The vampire is courtesy of Stephanie Rothman, who shares directing and writing credit with Jack Hill, even though they essentially worked at cross purposes. Corman, dissatisfied with Hill’s version, handed the production over to Rothman, who rewrote the film to turn the artist into a vampire (played by an actor without the slightest resemblance to Campbell) and shot new footage to shoehorn this bizarre twist into the existing story. Rothman’s vampire is a hammy creation that doesn’t charm or terrify anyone, least of all the viewer. Hill’s location footage, however, is really quite handsome, giving a gothic atmosphere to Venice after dark. He has a great time with the coffee house beat culture, where Hill favorite Sid Haig (as Abdul the Arab) struggles to fit into the hipster group of insiders, and turns a flashback (featuring Corman himself as a long-dead painter) into a psychedelic nightmare.
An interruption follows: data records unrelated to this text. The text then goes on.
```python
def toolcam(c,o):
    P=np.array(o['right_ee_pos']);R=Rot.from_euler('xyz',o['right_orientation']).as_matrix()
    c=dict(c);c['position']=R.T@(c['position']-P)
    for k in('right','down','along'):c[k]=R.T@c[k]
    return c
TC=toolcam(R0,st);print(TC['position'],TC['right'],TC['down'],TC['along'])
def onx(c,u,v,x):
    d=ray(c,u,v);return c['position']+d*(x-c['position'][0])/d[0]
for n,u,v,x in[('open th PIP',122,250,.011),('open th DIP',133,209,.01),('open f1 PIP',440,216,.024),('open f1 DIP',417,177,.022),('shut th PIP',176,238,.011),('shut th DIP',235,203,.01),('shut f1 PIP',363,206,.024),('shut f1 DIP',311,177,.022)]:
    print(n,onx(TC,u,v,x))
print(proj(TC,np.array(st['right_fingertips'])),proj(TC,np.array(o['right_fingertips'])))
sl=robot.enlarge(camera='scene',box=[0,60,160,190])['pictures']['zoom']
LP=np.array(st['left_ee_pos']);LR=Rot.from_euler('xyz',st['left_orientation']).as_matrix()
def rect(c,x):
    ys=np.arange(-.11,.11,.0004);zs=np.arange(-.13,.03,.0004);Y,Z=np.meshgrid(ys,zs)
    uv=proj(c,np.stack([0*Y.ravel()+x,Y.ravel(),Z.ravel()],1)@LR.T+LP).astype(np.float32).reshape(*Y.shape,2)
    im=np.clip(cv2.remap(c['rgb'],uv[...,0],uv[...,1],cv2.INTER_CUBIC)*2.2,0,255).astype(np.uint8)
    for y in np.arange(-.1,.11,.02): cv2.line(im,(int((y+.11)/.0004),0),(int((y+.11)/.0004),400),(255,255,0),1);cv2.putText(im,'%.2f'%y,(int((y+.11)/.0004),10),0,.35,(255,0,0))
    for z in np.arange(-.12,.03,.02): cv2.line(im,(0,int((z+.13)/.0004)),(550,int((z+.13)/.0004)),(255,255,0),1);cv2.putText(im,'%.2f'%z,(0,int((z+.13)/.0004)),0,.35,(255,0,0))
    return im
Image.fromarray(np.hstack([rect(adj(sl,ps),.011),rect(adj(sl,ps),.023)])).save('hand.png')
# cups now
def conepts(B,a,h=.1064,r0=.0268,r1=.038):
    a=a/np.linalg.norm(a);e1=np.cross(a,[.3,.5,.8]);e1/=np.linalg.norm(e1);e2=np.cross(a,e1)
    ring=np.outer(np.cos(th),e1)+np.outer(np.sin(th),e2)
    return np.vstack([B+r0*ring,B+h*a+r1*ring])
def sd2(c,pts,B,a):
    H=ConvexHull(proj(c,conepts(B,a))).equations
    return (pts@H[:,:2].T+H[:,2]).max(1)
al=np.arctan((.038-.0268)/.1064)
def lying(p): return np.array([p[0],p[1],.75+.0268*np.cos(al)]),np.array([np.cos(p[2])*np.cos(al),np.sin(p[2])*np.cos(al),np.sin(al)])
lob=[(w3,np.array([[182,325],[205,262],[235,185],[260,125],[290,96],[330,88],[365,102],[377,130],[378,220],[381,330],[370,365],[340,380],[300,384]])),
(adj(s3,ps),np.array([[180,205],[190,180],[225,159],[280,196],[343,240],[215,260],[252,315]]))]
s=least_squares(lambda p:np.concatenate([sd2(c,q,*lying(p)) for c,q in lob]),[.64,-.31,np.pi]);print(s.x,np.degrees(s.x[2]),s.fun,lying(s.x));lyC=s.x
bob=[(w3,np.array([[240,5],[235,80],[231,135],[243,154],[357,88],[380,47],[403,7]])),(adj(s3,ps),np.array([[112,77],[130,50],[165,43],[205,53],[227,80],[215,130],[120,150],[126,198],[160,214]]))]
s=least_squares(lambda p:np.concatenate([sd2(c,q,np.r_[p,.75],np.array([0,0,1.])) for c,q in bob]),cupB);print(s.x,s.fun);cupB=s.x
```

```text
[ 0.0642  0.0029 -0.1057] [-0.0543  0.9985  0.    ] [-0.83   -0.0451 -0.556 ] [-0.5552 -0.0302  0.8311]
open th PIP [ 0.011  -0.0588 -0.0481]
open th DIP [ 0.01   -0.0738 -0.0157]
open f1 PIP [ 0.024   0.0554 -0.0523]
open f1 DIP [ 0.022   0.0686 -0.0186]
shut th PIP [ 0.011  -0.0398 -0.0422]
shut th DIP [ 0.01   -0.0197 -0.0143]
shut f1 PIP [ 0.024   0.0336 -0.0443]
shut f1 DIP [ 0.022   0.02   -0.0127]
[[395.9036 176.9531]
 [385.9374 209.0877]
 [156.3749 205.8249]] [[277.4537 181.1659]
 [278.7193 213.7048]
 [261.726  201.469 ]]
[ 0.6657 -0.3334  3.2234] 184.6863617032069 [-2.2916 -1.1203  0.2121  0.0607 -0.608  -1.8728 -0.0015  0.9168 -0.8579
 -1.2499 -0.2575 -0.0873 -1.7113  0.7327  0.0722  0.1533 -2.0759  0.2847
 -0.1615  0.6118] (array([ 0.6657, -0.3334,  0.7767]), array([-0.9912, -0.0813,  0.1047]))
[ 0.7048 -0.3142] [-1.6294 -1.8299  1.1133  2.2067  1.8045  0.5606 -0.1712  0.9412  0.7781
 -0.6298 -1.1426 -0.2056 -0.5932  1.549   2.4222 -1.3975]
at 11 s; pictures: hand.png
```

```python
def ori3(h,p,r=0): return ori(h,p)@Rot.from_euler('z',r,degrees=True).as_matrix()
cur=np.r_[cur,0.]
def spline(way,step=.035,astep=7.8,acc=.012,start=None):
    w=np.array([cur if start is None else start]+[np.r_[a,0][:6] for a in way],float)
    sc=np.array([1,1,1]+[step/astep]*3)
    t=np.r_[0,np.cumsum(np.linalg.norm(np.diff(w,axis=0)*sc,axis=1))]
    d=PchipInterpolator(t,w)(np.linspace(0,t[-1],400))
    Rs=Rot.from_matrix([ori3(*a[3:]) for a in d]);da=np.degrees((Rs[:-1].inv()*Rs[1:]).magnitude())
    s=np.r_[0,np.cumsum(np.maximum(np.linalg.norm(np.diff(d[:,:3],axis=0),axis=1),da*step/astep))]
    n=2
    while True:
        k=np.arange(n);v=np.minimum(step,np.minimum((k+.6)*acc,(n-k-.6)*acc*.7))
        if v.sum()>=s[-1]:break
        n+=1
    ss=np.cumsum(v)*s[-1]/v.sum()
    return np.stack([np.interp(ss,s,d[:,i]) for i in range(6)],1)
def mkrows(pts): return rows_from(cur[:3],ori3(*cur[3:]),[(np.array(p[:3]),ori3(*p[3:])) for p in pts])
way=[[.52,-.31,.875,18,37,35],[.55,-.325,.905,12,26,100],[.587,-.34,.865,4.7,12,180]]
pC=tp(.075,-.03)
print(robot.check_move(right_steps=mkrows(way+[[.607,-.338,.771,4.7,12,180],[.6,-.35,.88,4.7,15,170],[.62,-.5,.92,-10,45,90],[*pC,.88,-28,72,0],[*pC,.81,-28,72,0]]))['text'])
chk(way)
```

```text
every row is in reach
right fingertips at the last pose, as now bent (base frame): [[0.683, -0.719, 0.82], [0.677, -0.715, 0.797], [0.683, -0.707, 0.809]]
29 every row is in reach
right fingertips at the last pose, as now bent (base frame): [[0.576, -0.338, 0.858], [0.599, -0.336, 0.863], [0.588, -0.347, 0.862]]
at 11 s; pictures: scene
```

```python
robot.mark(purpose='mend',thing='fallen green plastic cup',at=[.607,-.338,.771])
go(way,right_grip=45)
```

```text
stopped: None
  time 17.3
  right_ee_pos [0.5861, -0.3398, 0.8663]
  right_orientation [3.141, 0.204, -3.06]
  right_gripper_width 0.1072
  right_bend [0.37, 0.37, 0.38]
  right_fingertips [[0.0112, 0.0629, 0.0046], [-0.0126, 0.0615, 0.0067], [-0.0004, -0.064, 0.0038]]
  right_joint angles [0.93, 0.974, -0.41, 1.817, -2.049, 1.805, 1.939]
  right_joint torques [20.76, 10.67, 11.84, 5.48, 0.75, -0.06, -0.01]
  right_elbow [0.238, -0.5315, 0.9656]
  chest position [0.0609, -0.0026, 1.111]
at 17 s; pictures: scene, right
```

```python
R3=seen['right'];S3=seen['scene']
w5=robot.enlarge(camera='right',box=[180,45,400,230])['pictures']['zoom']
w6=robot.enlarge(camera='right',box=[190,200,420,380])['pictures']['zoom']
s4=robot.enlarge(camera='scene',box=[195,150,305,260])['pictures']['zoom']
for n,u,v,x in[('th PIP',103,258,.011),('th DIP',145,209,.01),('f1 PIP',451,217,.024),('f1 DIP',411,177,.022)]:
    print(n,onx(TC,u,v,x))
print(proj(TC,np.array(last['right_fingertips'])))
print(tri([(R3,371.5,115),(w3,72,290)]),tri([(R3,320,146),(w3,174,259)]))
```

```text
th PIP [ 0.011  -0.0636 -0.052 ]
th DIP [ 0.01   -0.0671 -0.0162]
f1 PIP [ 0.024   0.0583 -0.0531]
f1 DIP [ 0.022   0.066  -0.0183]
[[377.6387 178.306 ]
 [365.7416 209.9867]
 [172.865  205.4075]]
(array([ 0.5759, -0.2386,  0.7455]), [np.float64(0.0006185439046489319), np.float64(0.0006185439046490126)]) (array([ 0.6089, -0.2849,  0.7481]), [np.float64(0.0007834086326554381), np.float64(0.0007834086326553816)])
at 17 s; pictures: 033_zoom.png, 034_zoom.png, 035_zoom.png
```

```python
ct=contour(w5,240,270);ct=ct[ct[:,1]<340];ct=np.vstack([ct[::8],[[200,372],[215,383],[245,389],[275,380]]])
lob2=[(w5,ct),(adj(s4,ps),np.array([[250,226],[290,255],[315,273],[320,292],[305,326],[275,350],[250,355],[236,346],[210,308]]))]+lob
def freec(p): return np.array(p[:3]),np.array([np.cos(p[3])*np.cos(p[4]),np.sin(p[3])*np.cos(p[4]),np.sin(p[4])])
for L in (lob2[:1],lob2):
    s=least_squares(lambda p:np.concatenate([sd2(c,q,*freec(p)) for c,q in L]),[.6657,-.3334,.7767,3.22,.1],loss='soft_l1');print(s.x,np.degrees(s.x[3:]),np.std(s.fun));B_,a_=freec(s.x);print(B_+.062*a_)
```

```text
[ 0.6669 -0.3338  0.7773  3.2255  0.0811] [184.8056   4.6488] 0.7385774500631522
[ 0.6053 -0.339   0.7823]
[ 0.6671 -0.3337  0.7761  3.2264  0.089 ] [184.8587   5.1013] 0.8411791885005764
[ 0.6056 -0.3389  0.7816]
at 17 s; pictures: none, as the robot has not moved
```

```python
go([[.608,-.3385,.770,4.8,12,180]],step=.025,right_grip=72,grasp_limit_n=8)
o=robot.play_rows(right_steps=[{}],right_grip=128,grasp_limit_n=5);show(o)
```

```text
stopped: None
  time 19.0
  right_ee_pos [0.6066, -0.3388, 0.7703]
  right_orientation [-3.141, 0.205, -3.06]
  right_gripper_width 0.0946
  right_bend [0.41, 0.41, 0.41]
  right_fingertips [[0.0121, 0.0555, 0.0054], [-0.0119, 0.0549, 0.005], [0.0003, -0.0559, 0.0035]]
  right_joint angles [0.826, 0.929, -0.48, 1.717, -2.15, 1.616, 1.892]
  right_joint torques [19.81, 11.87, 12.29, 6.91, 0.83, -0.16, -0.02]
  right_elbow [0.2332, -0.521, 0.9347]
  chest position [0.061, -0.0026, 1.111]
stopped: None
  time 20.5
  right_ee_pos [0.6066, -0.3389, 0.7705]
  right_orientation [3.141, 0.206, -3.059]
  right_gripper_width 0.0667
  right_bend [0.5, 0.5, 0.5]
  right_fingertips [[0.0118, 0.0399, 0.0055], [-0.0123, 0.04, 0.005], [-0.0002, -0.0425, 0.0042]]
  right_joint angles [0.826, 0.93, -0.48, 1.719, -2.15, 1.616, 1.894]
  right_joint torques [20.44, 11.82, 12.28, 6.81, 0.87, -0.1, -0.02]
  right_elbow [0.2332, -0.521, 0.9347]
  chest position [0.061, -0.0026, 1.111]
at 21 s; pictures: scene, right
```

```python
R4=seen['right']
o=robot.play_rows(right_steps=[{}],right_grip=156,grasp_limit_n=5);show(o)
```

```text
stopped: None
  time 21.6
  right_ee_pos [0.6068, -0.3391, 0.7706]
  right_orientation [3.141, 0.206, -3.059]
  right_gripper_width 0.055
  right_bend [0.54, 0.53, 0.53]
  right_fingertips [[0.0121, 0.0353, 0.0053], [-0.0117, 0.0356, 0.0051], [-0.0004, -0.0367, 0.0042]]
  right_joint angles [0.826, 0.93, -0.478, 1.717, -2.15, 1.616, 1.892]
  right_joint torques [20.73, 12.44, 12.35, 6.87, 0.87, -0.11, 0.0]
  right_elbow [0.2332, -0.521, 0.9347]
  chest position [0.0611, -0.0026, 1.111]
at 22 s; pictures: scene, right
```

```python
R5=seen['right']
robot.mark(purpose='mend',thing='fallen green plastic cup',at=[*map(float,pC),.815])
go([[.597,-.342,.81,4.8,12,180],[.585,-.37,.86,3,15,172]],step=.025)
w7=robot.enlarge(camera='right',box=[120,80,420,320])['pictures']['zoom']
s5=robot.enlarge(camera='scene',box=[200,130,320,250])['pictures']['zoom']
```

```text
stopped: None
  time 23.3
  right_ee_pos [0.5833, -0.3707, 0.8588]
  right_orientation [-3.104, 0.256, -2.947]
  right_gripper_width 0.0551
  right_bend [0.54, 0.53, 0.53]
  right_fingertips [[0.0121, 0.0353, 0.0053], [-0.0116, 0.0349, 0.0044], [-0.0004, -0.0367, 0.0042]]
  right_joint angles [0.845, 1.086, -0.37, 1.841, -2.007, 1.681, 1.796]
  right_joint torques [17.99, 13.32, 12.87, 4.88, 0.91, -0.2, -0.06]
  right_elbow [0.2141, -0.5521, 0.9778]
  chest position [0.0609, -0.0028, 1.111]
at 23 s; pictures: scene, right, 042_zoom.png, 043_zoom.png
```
And watch for an inspired lift from Hitchcock’s Strangers on a Train, where he shoots a carousel horse as if a demon charging the camera. The scars of the production history are readily apparent in the film’s detours into incoherence, but Hill’s scenes are interesting enough to wish that his version of the film still existed. Until then, this is what we have.

The film exists in four (that’s FOUR!) different versions and this set features all four: the original Operation Titian produced in Yugoslavia (reconstructed for this edition), the recut Portrait in Terror, Blood Bath featuring new scenes shot and edited by first Jack Hill and then Stephanie Rothman, and finally Track of the Vampire, which was the version prepared for TV, all mastered in HD for this unique box set. The three alternate cuts were mastered in 2K from original film materials, and the set include new and archival interviews, a new visual essay from Tim Lucas on the multiple versions, outtakes, and other supplements, plus a booklet.

ISawWhatFilmmaker and savvy promoter William Castle made his low budget thrillers and horror film into hits with a steady stream of gimmicks through the late 1950s and 1960s. His 1965 I Saw What You Did (Shout! Factory, Blu-ray), a lightweight thriller about two schoolgirls and a prank phone call that backfires with a vengeance, is far less gimmick laden (“The telephone was the star” of the film, he wrote in his autobiography). When the girls whisper “I saw what you did, and I know who you are” to a perfect stranger, little do they know he has just murdered his wife and is now out to silence any witnesses. An aging John Ireland plays the homicidal husband and (despite her prominent placement in the artwork) Joan Crawford has little more than a cameo as an amorous neighbor turned blackmailer. Castle leaves the spook show gimmicks and high concept twists out of this thriller, which prefigures the teen scream genre by decades, but proves to be little better than competent as a suspense director. He misses all opportunities for psychological horror, preferring shocks and startles over genuine suspense, and he ignores the voyeuristic possibilities and the sexual perversity of the middle aged killer stalked by his young, sexually curious target. He’s more at home as a showman than a dime store Hitchcock, but the film does exhibit a little Castle flair, such as an inventive prologue framed in a pair of opening and closing eyes.

It makes its Blu-ray debut from a new HD transfer and includes two archival trailer and a photo gallery.